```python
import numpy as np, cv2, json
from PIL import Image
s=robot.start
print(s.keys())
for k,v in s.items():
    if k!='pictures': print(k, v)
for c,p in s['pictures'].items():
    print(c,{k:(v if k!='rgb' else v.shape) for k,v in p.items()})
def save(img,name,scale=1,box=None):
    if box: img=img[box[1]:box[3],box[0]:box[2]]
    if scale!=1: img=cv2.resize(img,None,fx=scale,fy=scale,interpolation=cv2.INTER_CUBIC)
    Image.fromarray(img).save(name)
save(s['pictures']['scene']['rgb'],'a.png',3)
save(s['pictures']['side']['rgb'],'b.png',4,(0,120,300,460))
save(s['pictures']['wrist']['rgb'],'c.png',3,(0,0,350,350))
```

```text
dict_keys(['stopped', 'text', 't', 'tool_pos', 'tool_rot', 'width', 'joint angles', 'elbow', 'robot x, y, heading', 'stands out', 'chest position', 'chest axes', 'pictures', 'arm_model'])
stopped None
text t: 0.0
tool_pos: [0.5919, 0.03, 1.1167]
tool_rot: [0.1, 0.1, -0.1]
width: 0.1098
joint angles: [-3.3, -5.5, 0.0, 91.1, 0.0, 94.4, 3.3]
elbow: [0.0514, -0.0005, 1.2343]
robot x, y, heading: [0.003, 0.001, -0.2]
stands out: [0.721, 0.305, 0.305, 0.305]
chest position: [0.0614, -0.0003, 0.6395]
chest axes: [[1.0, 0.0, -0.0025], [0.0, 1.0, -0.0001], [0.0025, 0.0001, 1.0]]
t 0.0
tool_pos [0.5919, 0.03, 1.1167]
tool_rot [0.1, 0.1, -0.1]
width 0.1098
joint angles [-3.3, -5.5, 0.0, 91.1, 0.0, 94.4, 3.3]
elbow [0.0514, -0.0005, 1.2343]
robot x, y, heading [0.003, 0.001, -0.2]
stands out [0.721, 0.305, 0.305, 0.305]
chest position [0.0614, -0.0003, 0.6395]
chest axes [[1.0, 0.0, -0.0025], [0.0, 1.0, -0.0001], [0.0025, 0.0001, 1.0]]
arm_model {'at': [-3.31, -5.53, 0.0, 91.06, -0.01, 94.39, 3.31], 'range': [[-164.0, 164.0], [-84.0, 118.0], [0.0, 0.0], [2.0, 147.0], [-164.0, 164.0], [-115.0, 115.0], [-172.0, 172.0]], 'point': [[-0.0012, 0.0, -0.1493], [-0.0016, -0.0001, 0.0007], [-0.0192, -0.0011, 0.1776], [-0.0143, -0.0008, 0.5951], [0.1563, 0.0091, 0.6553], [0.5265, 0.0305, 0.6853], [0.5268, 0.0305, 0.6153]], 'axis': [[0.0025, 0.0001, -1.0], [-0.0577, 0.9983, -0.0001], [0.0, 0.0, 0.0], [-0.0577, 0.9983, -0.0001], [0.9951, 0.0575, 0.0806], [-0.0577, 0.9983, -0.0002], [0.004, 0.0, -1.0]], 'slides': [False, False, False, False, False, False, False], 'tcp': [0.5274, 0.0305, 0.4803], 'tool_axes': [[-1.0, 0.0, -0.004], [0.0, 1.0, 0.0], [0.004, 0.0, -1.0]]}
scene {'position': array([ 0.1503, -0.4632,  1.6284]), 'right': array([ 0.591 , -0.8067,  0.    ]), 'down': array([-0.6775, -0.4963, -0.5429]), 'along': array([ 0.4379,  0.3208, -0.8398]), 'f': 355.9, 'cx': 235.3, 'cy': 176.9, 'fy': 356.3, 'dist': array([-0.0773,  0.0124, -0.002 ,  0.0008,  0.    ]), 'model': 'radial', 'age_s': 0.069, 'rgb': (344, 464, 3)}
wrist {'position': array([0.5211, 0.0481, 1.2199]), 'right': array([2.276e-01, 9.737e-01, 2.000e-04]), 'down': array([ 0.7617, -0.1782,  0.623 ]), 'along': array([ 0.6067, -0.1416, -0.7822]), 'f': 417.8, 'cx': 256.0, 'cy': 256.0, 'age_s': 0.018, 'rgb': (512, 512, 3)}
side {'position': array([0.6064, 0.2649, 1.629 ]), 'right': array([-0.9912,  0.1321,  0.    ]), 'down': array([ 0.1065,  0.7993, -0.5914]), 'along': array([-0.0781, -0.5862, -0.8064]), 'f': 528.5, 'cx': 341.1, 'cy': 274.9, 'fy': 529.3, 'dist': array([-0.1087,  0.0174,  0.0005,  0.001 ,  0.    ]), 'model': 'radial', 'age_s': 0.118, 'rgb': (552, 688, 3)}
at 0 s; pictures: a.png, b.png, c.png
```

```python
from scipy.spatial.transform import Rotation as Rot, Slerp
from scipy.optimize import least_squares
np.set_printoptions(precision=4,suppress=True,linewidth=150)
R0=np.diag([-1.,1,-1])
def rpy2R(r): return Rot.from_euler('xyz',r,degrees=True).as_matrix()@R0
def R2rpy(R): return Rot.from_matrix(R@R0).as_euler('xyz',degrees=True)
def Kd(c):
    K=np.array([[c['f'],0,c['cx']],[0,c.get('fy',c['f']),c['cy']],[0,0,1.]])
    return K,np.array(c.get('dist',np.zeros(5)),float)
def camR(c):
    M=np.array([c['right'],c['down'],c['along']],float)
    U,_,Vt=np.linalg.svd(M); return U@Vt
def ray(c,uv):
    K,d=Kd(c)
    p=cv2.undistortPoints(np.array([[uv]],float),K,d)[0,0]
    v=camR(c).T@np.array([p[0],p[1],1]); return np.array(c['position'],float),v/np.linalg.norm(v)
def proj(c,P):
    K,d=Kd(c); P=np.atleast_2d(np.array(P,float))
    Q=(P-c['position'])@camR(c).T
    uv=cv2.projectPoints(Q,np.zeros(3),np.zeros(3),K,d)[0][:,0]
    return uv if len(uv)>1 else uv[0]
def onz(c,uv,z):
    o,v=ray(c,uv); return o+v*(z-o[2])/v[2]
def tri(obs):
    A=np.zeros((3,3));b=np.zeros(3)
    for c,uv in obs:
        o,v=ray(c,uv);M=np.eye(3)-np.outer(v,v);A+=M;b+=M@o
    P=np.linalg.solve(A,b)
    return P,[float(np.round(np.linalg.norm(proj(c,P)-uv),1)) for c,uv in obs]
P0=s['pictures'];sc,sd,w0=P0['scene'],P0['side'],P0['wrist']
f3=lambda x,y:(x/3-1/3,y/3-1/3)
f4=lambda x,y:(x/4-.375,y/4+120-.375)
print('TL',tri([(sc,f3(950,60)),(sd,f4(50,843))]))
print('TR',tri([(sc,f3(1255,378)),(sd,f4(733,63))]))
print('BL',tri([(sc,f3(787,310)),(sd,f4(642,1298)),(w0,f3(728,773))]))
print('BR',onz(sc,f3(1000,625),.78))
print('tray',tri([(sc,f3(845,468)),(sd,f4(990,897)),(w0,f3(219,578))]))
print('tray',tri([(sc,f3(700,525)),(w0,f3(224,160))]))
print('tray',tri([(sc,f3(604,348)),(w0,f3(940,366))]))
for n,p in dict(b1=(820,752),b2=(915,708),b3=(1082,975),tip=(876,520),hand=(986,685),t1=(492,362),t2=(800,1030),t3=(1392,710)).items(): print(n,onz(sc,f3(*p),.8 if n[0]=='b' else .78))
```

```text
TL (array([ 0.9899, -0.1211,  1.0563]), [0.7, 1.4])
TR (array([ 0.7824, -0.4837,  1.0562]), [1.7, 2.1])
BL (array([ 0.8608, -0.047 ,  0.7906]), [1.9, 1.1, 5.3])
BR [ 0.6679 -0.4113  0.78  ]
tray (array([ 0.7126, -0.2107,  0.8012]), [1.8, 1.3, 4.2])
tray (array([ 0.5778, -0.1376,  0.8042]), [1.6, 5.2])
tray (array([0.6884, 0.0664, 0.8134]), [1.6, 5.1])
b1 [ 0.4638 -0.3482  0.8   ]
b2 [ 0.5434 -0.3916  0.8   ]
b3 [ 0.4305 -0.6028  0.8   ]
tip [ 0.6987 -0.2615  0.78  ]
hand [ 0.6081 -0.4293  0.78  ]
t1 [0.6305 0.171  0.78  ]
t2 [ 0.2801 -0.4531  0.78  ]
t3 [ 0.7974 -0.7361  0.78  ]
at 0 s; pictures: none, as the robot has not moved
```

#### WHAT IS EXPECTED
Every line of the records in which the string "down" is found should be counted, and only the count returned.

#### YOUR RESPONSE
4